Но вместо вчерашнего стрельца вошла Алена, монастырская послушница, с каким-то узелком в руках. Давно Марина ее не видела. Наверное, уже несколько дней. Скудное подобие еды приносил кто-то из стрельцов. Да и что это была за еда? Черствая корка, немного гнилой воды… Хоть бы уже умереть скорее!
– Хелена… – тихо позвала Марианна. – Слава богу, это ты! Я молилась пану Иезусу и Деве Марии, чтобы ты пришла.
– Допрашивали вас, Мария Юрьевна? – шепотом спросила Алена. – Человек из Москвы приезжал?
– Нет, не приезжал. Допрашивали слуги пана воеводы.
– Чего хотели, ироды?
– Про казну спрашивали. Да я ничего не знаю. Ян Заруцкий ее зарывал. Не я.
– Остерегайтесь, Мария Юрьевна! Скоро из Москвы от государя человек приедет. Я про то доподлинно знаю.
– Откуда, Хелена?
– Слухи разные ходят. Вот, поешьте, а то совсем исхудали…
Алена протянула узнице какую-то снедь, завернутую в тряпицу.
– Что это, Хелена?
– Лакомство, Мария Юрьевна. Не бойтесь, отведайте. Не отравленное. Хотите, я тоже откушу.
– А хоть бы и отравленное. Мне все равно… Принеси мне отраву, прошу тебя!
– Господи, Мария Юрьевна, страсти-то какие! Отраву! Живите, пока Господь велит…
Марина развернула тряпицу – достала оттуда что-то белое, нежное, похожее на хлебный мякиш. Попробовала. Сладкое, вкусное, давно такого не пробовала.
– Пастила это… – объяснила Алена. – Умельцы коломенские делают. Кушайте пока, а мне прибраться надо. Вот, платье вам принесла – хорошее. Переоденьтесь. А я ваше платье стирать унесу. Совсем ведь пообносились!
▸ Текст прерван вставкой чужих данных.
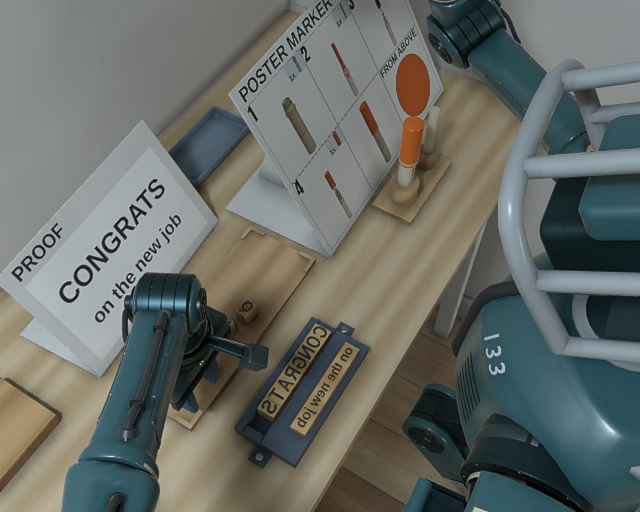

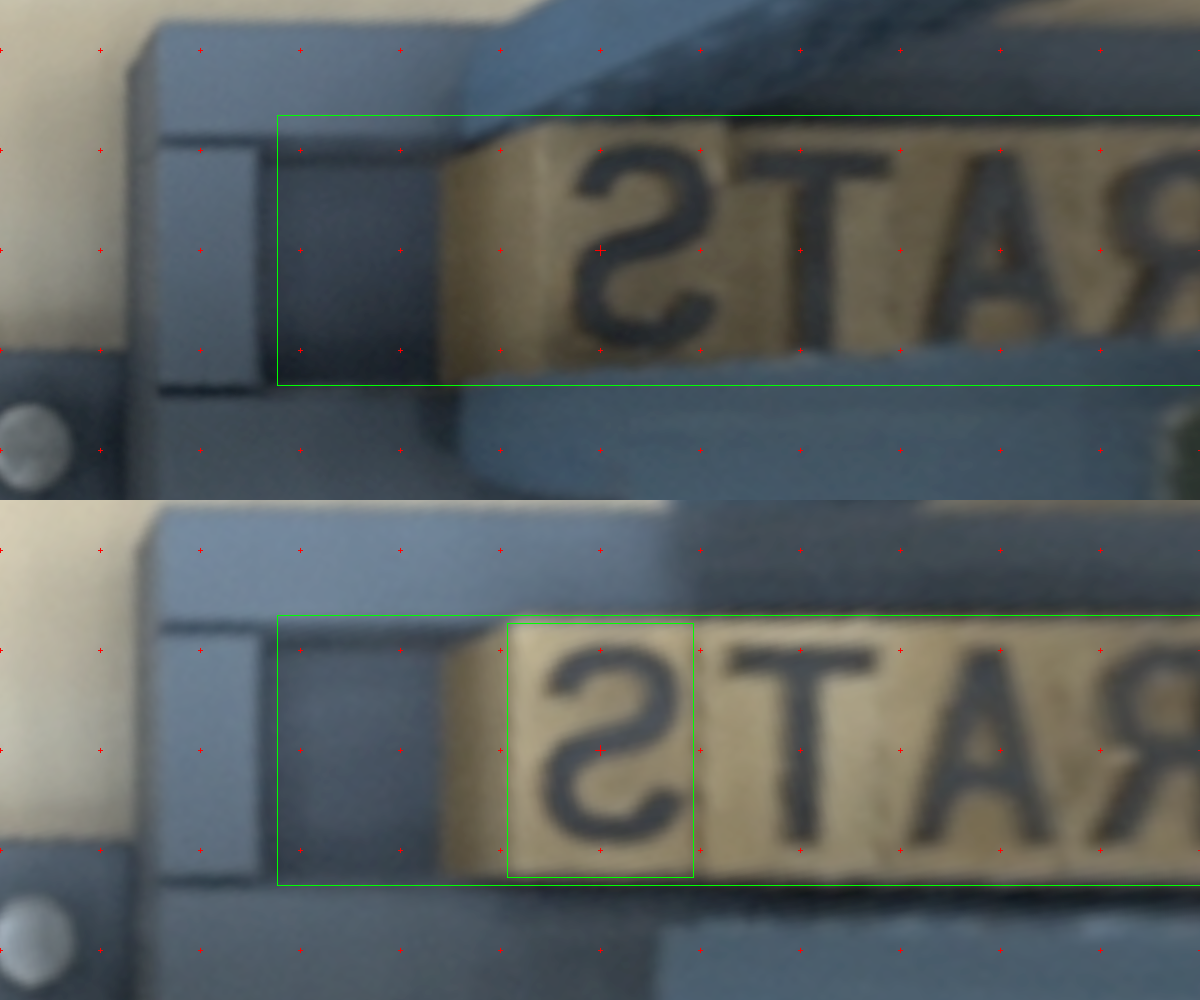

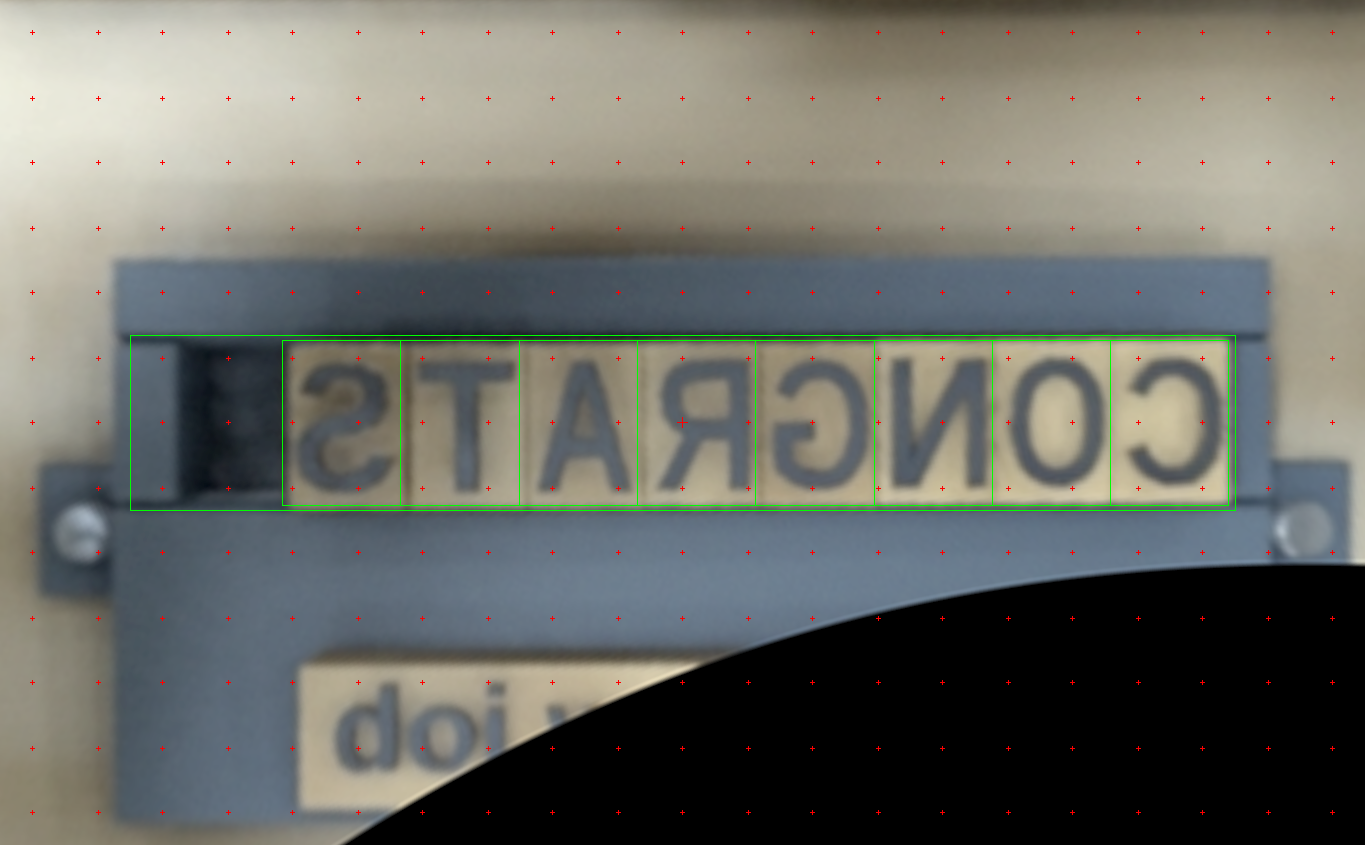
Послушница развязала узелок, который принесла с собой, достала оттуда длинное темное платье, сшитое скорее по ляшской, а не по московской моде. Марина прижала платье к лицу – оно, казалось, дышало свободой, утренней свежестью. Боже мой, Господи, неужели на свете есть воля!
Аленка отвернулась, а Марина быстро стянула с себя грязную, потную, пахнувшую борьбой и погоней одежду.
– Не бойтесь, Мария Юрьевна, я его постираю и обратно принесу, – объяснила Алена. – Будете в своем платье ходить, как прежде…
– Ходить? – усмехнулась Марина. – Я же все время сижу в этих стенах. Один раз на крепостной вал вывели – а потом прогулки запретили. Я платок тогда вниз уронила. Случайно. Воины подумали – я хочу весть кому-то подать.
– Подобрали ваш платок, Мария Юрьевна, – усмехнулась Аленка.
– Кто?
– Друг… – быстро, еле слышно прошептала послушница.
– Разве у меня еще есть друзья?
– Имеются.
– Тогда помолитесь за меня! Может, дойдет ваша молитва до Господа!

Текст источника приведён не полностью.